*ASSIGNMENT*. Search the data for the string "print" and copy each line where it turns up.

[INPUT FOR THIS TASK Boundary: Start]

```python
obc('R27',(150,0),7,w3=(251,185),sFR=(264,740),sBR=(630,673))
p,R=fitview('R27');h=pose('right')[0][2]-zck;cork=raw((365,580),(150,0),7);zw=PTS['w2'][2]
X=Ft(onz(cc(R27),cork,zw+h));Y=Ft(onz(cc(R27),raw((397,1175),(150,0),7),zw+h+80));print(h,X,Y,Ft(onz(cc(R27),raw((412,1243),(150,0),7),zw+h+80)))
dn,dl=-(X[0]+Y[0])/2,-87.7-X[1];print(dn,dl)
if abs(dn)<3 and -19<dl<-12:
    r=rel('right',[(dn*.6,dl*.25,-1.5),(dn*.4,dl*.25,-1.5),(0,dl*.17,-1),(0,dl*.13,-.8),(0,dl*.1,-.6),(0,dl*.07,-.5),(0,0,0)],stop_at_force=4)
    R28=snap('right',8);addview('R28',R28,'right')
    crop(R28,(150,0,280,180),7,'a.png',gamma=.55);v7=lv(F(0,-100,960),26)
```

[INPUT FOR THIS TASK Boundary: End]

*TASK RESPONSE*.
X=Ft(onz(cc(R27),cork,zw+h));Y=Ft(onz(cc(R27),raw((397,1175),(150,0),7),zw+h+80));print(h,X,Y,Ft(onz(cc(R27),raw((412,1243),(150,0),7),zw+h+80)))
dn,dl=-(X[0]+Y[0])/2,-87.7-X[1];print(dn,dl)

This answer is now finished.